I saw six ladies' hats trimmed with dead birds. Fastened on sidewise,
head downward, on one was a magnificent scarlet tanager, his body half
concealed by folds of tulle, his fixed eye staring into vacancy. On
another was the head and breast of a beautiful yellow-hammer; it was
surmounted by the tall sweeping plumes of the egret, which this bird
produces only at breeding time. Oh, how much joy and beauty the world
had lost by that cruel deed! A third hat had two song sparrows
imprisoned in meshes of star-studded lace. Their blithesome carol had
been rudely silenced, their cheer to the world cut short, simply that
they might be used for hat trimming. Of the remaining ones some were
as yet unknown to me, but my mother, who had an extensive acquaintance
with foreign birds, said that in that strange murderous mixture of
millinery, far-away Australia had furnished the filmy feathers of the
lyre bird which swept upward from a knot of ribbons, and that the
forests of Germany had contributed the pretty green linnet.

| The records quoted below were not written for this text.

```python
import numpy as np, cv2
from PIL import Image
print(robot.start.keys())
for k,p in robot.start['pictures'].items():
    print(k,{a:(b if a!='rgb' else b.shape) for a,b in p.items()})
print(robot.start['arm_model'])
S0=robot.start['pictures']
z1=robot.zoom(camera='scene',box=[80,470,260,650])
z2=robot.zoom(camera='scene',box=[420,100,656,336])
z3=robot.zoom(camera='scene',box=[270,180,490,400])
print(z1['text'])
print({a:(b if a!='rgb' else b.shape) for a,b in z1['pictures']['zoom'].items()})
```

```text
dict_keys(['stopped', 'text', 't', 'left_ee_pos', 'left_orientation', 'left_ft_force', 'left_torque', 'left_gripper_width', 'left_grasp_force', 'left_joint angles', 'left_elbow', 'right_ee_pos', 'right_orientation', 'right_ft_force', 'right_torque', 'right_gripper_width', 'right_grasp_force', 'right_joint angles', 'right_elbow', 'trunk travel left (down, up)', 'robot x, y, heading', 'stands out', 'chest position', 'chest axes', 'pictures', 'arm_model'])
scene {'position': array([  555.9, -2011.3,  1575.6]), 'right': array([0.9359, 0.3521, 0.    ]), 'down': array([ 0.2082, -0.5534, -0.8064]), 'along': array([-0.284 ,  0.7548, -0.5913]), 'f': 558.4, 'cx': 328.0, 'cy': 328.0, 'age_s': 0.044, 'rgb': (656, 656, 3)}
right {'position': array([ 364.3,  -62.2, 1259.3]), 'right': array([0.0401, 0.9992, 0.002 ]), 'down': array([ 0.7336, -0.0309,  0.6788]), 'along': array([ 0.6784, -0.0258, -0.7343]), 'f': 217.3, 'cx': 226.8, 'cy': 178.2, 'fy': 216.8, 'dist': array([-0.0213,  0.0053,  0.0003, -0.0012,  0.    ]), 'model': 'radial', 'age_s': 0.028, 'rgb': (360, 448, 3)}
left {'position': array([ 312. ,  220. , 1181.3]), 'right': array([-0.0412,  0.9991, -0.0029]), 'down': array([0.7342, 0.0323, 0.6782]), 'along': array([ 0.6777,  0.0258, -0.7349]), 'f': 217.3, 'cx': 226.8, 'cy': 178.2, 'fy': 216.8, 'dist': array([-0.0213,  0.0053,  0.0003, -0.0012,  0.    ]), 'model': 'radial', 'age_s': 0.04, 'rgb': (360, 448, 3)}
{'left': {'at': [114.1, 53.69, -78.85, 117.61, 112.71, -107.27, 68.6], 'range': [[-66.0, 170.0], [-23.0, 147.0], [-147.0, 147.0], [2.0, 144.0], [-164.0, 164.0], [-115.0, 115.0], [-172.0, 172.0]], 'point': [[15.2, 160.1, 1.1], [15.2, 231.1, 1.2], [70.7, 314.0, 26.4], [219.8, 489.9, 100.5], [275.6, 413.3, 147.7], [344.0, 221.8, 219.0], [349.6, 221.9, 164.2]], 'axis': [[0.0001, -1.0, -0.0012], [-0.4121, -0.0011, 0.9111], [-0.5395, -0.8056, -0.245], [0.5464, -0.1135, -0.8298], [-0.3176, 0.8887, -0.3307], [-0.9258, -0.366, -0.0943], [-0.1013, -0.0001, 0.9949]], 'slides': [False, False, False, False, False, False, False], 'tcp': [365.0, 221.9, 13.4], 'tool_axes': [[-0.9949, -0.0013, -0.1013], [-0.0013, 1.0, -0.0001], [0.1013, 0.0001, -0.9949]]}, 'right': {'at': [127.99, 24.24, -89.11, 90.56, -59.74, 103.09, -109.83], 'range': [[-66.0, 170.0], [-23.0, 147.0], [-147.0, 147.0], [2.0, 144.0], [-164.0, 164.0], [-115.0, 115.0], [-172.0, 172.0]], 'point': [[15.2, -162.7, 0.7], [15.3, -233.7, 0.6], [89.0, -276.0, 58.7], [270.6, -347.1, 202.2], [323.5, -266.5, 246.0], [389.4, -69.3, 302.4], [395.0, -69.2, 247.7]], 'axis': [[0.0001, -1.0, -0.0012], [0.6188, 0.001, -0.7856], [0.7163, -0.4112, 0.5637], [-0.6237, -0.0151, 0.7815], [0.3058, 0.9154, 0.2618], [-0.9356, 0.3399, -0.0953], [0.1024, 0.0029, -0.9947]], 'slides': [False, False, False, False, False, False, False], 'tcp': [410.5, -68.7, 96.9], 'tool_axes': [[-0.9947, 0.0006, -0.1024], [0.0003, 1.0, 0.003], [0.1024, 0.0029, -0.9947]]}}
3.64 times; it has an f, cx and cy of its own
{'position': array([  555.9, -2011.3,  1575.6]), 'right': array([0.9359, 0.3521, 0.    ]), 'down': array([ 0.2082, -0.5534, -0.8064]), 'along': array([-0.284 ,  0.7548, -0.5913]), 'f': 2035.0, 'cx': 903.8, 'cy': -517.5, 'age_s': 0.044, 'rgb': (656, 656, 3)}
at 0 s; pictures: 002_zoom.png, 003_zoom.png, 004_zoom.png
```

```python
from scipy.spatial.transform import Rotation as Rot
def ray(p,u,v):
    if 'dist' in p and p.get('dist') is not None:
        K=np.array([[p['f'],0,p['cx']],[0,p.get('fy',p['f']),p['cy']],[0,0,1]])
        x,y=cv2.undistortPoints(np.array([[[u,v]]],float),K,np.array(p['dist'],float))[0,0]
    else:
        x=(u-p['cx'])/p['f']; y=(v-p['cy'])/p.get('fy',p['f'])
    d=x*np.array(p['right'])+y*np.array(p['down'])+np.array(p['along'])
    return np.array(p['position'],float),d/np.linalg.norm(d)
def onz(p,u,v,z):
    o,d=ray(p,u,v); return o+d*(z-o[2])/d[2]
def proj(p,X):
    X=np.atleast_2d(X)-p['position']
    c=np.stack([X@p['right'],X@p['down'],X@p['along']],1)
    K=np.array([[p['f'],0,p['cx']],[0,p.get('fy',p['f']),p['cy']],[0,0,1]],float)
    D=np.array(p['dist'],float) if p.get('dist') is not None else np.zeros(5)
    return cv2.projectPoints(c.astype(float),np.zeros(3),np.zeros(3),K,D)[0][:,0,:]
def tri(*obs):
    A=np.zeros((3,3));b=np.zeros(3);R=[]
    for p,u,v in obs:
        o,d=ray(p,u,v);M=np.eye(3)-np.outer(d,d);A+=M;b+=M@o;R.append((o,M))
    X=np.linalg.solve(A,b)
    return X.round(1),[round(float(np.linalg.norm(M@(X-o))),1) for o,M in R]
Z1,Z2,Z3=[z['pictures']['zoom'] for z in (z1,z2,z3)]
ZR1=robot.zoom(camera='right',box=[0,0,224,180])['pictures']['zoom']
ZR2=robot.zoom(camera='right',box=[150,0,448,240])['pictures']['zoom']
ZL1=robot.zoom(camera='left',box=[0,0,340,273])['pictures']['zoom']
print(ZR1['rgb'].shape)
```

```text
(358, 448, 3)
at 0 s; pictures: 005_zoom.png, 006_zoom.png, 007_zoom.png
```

Dove's
wings and the rosy breast of the grosbeak completed the barbarous
display.

How my heart sickened as I gazed at these pleasant, refined,
soft-voiced women flaunting the trophies of their cruelty in the
beautiful sunlight.

Had they no compassion for the feathered mother who had been robbed of
her young for the sake of a hat?

"Oh, how can they do such dreadful, such wicked things!" I moaned. My
mother heard my lament and signaled for us to come up where she was
perching.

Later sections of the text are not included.